Dreamweaver is Pretty Darn Dreamy

Macromedia's Dreamweaver impressed Dan Sarto. Read on for why this web authoring tool is hard to beat.

I haven't used every single new web authoring tool on the market, and chances are I never will. I'm much too busy cheating at Duke Nukem. So, I honestly can't say that Macromedia's Dreamweaver version 1.2 is better than every other such program on the market. What I can say is that since I began using this product, I am hard pressed to find a reason why I would ever need or want to switch to another web page development program.

The program boasts a comprehensive array of features that let both novices and experts alike design and create professional looking web pages. The graphical user interface displays the right amount of information without being cumbersome, unwieldy or confusing. The window and palette layout is tight and functional without making me dizzy. No more tennis elbow moving everything around before I can actually use the program to do something. How novel.

Quickly Getting to Work
Several things about the program immediately impressed me. First, I was able to edit some pretty sophisticated pages in minutes, without glancing at the manual, clicking the help button, or calling our webmaster on the intercom. Creating several new pages, in this case some commerce catalog prototypes, was equally as easy. New tables can be inserted on the page quite easily, their placement, width, border size and other attributes configured from the Property Inspector palette in a snap. I popped on some graphic images and corresponding URL links just as quickly.

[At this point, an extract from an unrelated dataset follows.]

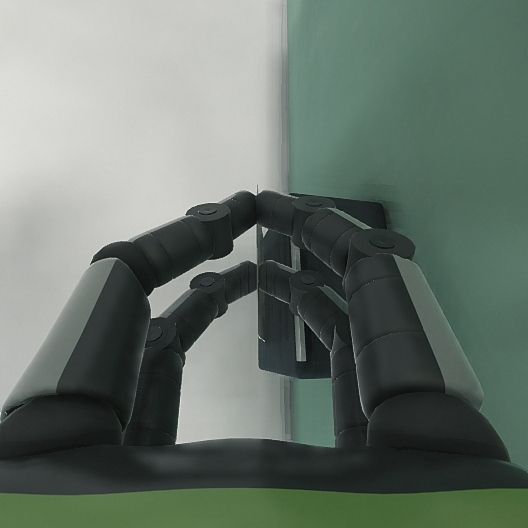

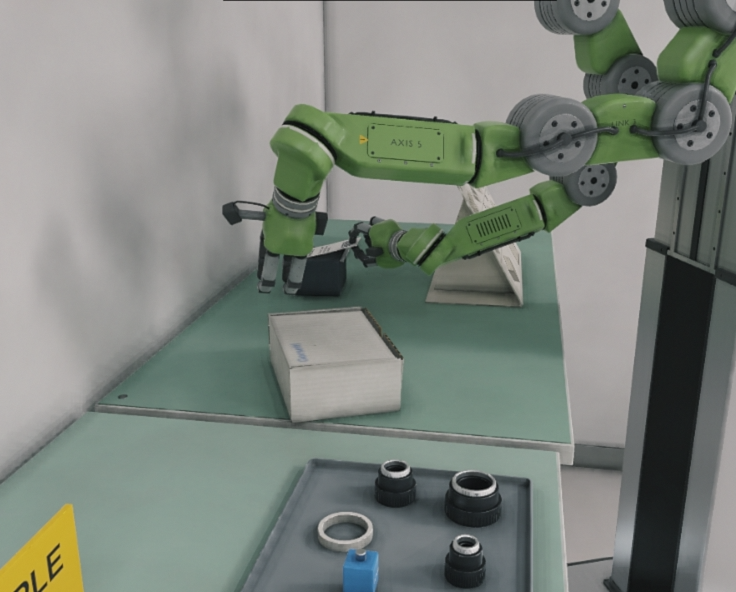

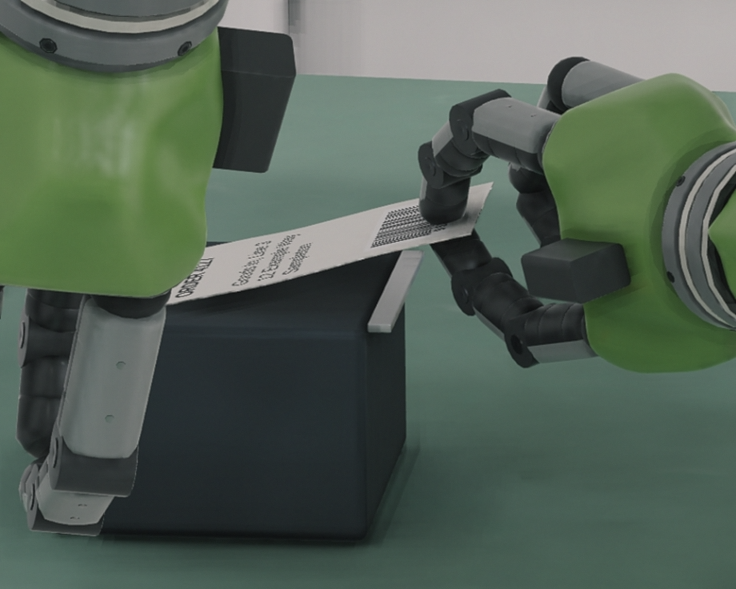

I'm the type of developer that would rather reformat old floppies than spend hours poring through documentation. When I get stuck, I go straight to the index, and work my way backwards through the manuals to find the reference materials I need. Dreamweaver's documentation is clearly written, and the on-line help is indeed helpful. The Macromedia web site is dedicated to support the Dreamweaver user and the developer community has proven extremely useful. For example, poring over several real-life code examples helped me understand some of the more advanced program features involving rollovers, where the user can program different "behaviors" to occur when a mouse passes over a certain section of the page.

Technical Support
It never ceases to amaze me how many software companies leave their users high and dry after purchase, providing web sites containing pitifully outdated and incomplete FAQs and expensive "incident" packages as the sole means of technical support. Is it any wonder that third-party technical "how-to" manuals now outsell low-fat cookbooks? Product purchase is only the beginning. If I'm going to invest hundreds of man hours and thousands of dollars of developer time in such a tool, the software developer should be as serious about the product as I am, especially web page design tools.

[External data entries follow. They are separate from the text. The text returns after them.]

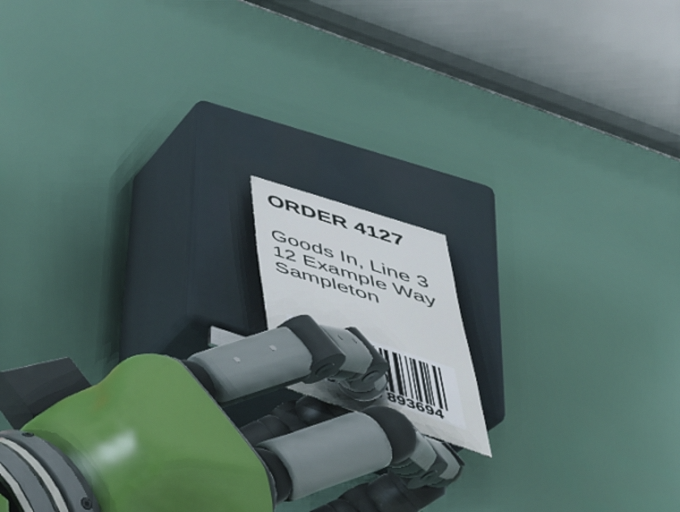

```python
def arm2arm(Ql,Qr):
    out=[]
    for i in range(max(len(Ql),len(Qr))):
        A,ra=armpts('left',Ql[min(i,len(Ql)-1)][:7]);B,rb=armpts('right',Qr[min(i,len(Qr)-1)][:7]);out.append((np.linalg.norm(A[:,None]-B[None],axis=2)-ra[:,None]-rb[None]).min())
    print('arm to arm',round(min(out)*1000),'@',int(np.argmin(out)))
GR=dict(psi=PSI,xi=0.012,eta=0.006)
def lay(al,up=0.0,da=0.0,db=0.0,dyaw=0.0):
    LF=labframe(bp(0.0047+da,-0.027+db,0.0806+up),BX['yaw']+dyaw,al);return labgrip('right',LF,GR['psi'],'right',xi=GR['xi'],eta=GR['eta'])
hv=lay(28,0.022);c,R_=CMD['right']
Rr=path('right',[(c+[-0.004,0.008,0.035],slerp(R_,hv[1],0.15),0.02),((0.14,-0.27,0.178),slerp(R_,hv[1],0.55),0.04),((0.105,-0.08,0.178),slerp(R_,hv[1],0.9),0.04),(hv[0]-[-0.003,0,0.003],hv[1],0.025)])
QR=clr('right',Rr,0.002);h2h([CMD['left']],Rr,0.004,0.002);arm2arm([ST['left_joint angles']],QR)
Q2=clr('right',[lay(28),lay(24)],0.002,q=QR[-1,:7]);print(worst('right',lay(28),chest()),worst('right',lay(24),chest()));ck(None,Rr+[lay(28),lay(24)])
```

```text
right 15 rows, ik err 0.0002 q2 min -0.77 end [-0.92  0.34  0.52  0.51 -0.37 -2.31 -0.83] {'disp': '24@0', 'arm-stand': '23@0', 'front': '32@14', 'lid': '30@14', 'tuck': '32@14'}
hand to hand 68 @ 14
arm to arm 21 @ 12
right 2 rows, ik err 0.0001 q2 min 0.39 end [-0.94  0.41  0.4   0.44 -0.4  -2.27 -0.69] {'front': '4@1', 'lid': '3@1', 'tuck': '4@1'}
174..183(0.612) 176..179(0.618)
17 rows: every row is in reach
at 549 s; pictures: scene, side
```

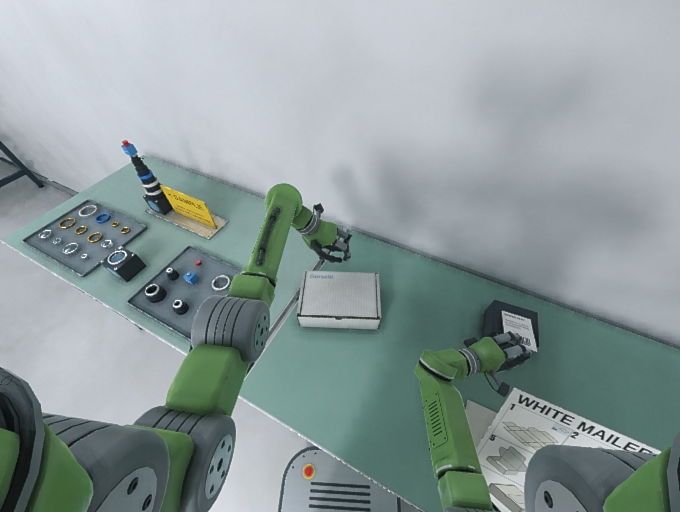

The browser battles with their Java tug-of-war, standards changes within the HTML and DHTML specifications, compounded by the varied and buggy versions of browsers that populate the bazillions of PCs around the world, make web site development a complex and often difficult task. Macromedia's Dreamweaver program is built and promoted as a professional tool that anyone can use, and their support site is ample evidence of their commitment to the developer base. I see no reason to doubt Macromedia's intention and capability to develop and upgrade Dreamweaver as the realities of development for the web shift in the near future.